Even as the country goes through its second worst burn on record, the blazes come with a twist: few are coming from the western provinces, the traditional centre of destruction. 

The worst of the fires have been concentrated in the prairie provinces and the Atlantic region, with bone-dry conditions upending how Canada responds to a threat that is only likely to grow as the climate warms.

The shift serves as a stark reminder that the risk of disaster is present across the thickly forested nation, experts say.  

Tens of thousands of people have been evacuated from their homes for the past few days due to the wildfires. 

Saskatchewan and Manitoba covering more than 60% of the area burned in Canada and also seized strained resources in Atlantic Canada, where officials in Newfoundland and Labrador are struggling to battle out-of-control blazes. 

A temporary ban on off-road vehicles in forested areas needs to be done because the province “simply cannot afford any further risks, given the number of out-of-control wildfires we have’, said the Newfoundland premier John Hogan on August 27 in response to the crisis. 

The ban follows a similar move by Nova Scotia, where a 15-hectare (37-acre) out-of-control fire is burning outside the provincial capital, Halifax.

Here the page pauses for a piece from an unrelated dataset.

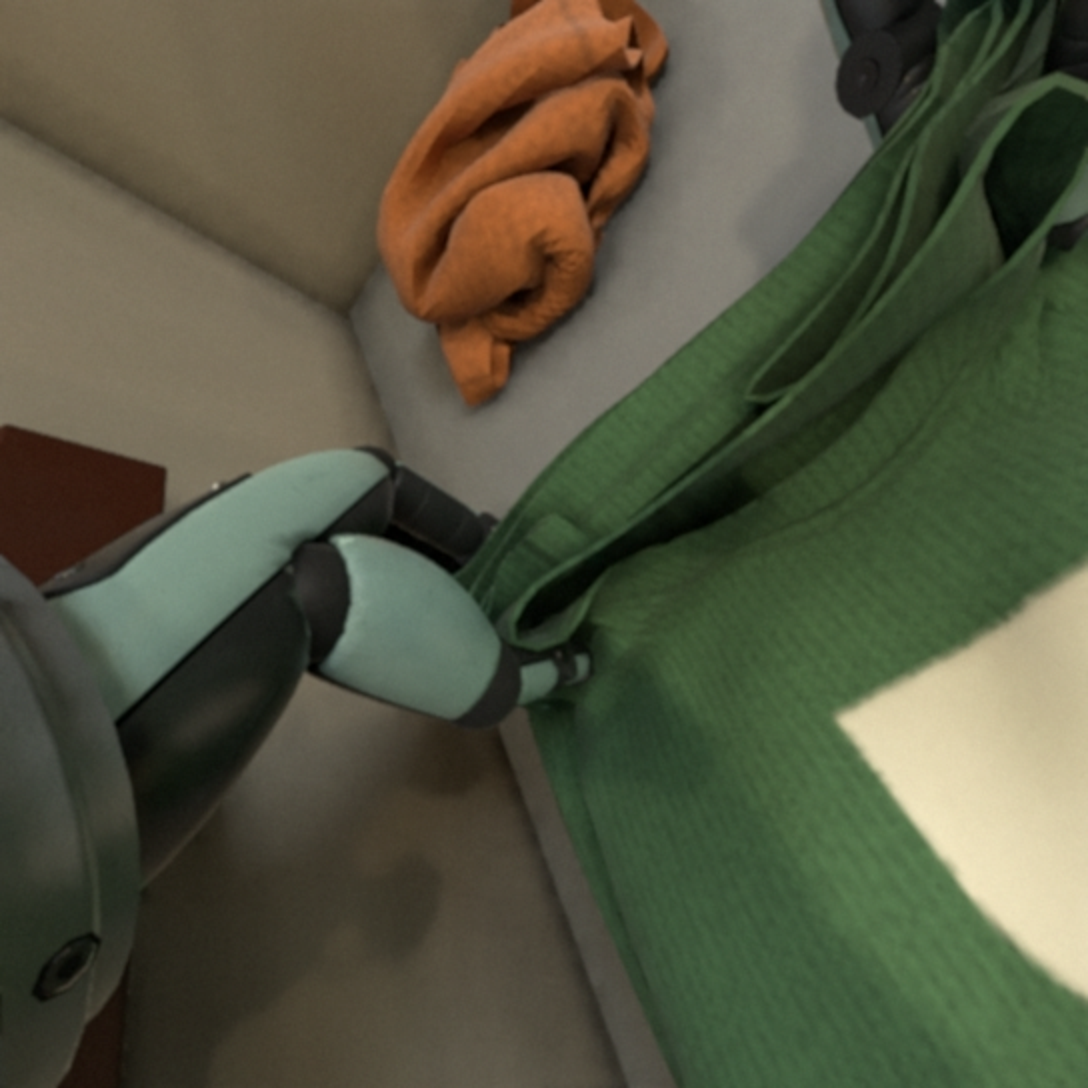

In addition to barring vehicles in wooded areas, Nova Scotia officials so shut down hiking, camping and fishing in forests, a decision reflecting the troubling fact that nearly all fires in the province are started by humans.

“Conditions are really dry, there’s no rain in sight, the risk is extremely high in Nova Scotia,” the province’s premier, Tim Houston, told reporters. “I’m happy to make sure that we’re doing everything we can to protect people, to protect property and try to just get through this fire season and really just pray for rain.”

Fires have even erupted in Ontario’s Kawartha Lakes region, a collection of rural communities less than 100 miles (160km) north of Toronto that are a popular summer destination for residents of Canada’s largest city.

For a country of sprawling landmass, fires have long been a common feature of the hot spring, summer and autumn. But for the last century, a mix of geography, climate and industry meant that the biggest and hottest fires and the vast majority of destruction have been concentrated in Canada’s western provinces.

Everything changed in 2023 when Canada had its worst fire season on record and the thick haze of smoke blanketed the US.